14 декабря 1948 г. я стал младшим научным сотрудником Института биофизики с окладом 130 руб. До сих пор в этом институте, теперь Государственном научном центре – Институт биофизики. Занимался ионизирующими излучениями: радиометрией, дозиметрией, приборостроением, метрологией, радиационной безопасностью и радиационной медициной. Создал научную лабораторию, подготовил специалистов, в том числе 20 кандидатов наук, из которых четыре стали докторами наук, три – лауреатами Государственной премии по науке. Доктор технических наук, профессор. Автор или соавтор более 400 научных работ, в том числе монографий и изобретений. Был членом секции Научно-технического совета Минатома, ученого совета Института и диссертационного совета при нем. 25 лет был членом Национальной комиссии по радиационной защите.

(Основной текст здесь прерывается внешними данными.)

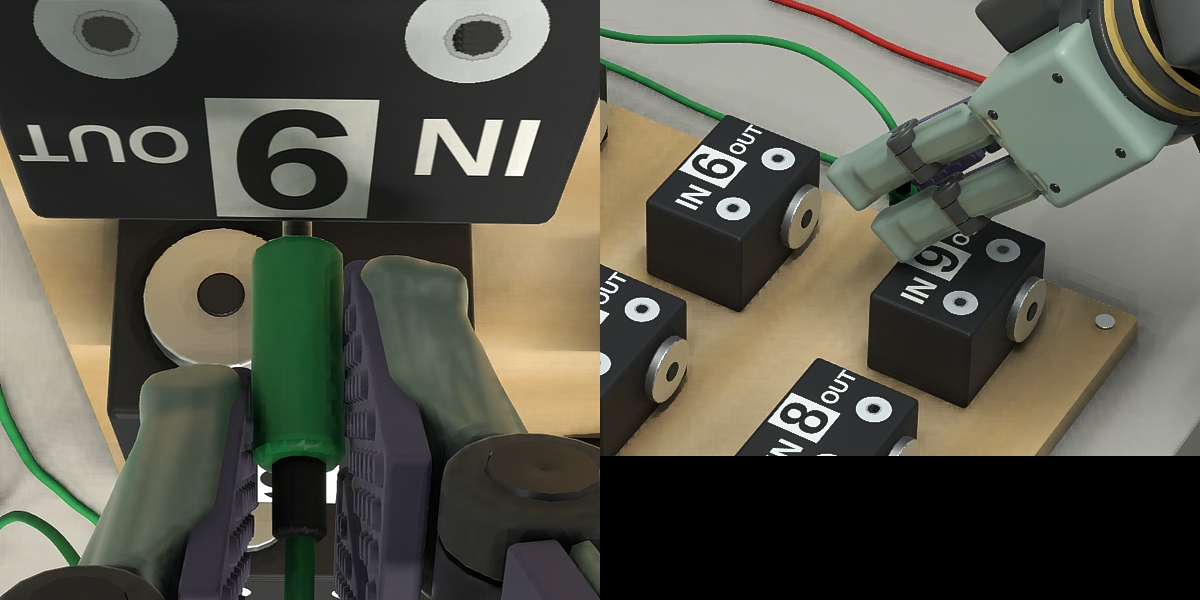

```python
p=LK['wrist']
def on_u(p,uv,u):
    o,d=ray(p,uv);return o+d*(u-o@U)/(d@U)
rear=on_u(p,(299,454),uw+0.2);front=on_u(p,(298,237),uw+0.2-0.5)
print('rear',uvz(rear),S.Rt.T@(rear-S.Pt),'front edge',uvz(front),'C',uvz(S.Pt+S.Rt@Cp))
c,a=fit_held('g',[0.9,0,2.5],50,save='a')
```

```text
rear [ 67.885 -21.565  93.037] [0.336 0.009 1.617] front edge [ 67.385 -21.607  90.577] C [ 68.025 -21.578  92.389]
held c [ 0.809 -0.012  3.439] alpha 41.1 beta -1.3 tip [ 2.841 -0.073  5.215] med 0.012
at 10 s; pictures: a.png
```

Имею правительственные награды. За Отечественную войну: орден «Красной звезды», медали «За оборону Москвы», «За оборону Ленинграда», «За победу над Германией» и (за то, что дожил до 40-летия Победы) орден «Отечественной войны» 2-ой степени. За участие в обеспечении первого ядерного взрыва: «Орден почета». За участие в обеспечении космического полета Ю. А. Гагарина: орден «Знак почета». За участие в обеспечении радиационной безопасности экипажей атомных подводных лодок и персонала атомных предприятий: две Государственных премии СССР по науке (1972, 1983). За участие в ликвидации последствий Чернобыльской катастрофы: медаль «За трудовую доблесть».
В настоящее время инвалид 2 группы. Ведущий научный сотрудник. Работаю на дому с помощью дочери над научной литературой, готовлю отчеты и публикации.